Brain, liver, and spleen tissues of EpoR-Cre mice crossed with Ai9 mice were collected after cardiac perfusion with 4% paraformaldehyde. After overnight postfixation, sections were made using cryostat (Leica, CM1850). The liver and spleen sections were processed for antigen retrieval, followed by incubation with 0.3% Tween 20 for 30 minutes. All sections of brain, liver, and spleen were incubated with Sea blocking buffer (Thermo Fisher Scientific, 37527) for 30 minutes followed by blocking with streptavidin (Vector Laboratories, SP-2002) and biotin for 30 minutes, respectively. Griffonia simplicifolia lectin 1 IB4 (GSL1-IB4) was diluted at 1:100 concentration and used for the sections overnight at 4ºC. After being rinsed 3× with 1× PBS, sections were visualized with Alexa Fluor 488 streptavidin (Thermo Fisher Scientific, S32354) diluted at a 1:200 concentration. The signal was captured and imaged using Nikon Eclipse TE2000E Widefield Fluorescence Microscope.

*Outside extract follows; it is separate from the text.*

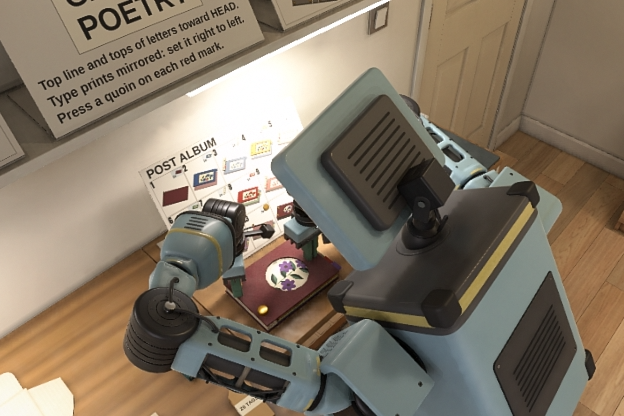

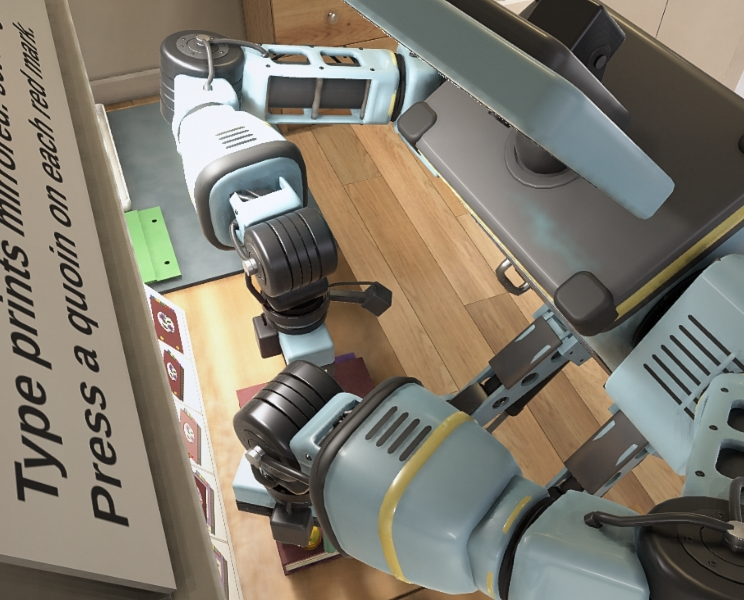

Rbc-GsD mice and their littermate control mice were on HFD for 8 weeks. When they developed DIO, both groups of mice were on daily i.p. injection of CNO (1 mg/kg, bw, 10:00 and 17:00 for 2 weeks. Mice were received pimonidazole (hypoxyprobe-1, 80mg/kg, bw; Chemicon International, HP2-100), and 45 minutes later, s.c. adipose tissues were collected for immunostaining. Tissues were fixed in 10% normal formalin buffer, processed, and then paraffin embedded. Deparaffinized sections were incubated with 10% of BSA for 1 hour, followed by incubation with anti-pimonidazole conjugated with FITC (monoclonal, 1:100) for 1 hour. After being rinsed 3× with 1× PBS, sections were further incubated with anti–FITC-HRP (Chemicon International, catalog HP2-100) (1:00) for 1 hour to amplify signals. The staining was visualized using DAB system (Vector Laboratories, SK-4105) and then counterstained with hematoxylin. Images were obtained using upright Axiocam 506 color camera (Zeiss Axio Scope).

mRNA quantification by quantitative PCR (qPCR). s.c. adipose tissues were quickly collected and frozen. Total RNA was isolated using Trizol (Invitrogen) and RNeasy Mini kit (QIAGEN) by following company instruction. After qualifying and quantifying the total RNA using NanoDrop 2000 Spectrophotometer (Thermo Fisher Scientific), cDNA was prepared with 1 μg of the RNA. qPCR was performed using CFX96 Real-Rime System (Bio-Rad). The following primer sequences were used for the assessment of gene expression levels: HIF1-α (forward, 5′ - ACCTTCATCGGAAACTCCAAAG - 3′; reverse, 5′ - ACTGTTAGGCTCAGGTGAACT - 3′) and GAPDH as internal control (forward, 5′ - AGGTCGGTGTGAACGGATTTG - 3′; reverse, 5′ - TGTAGACCATGTAGTTGAGGTCA - 3′). Data were analyzed using ΔΔCt method, and the mRNA expression levels between groups were compared in fold changes.

Statistics. Data represent means ± SEM. Statistical analysis was performed using GraphPad Prism. Statistical significance among the groups was tested using 2-tailed Student’s t test or ANOVA tests. Correlation was analyzed by Pearson correlation coefficient. Statistical significance was defined as P < 0.05.

Study approval. Animal care and procedures were approved by the University of Texas Health Science Center at Houston IACUC.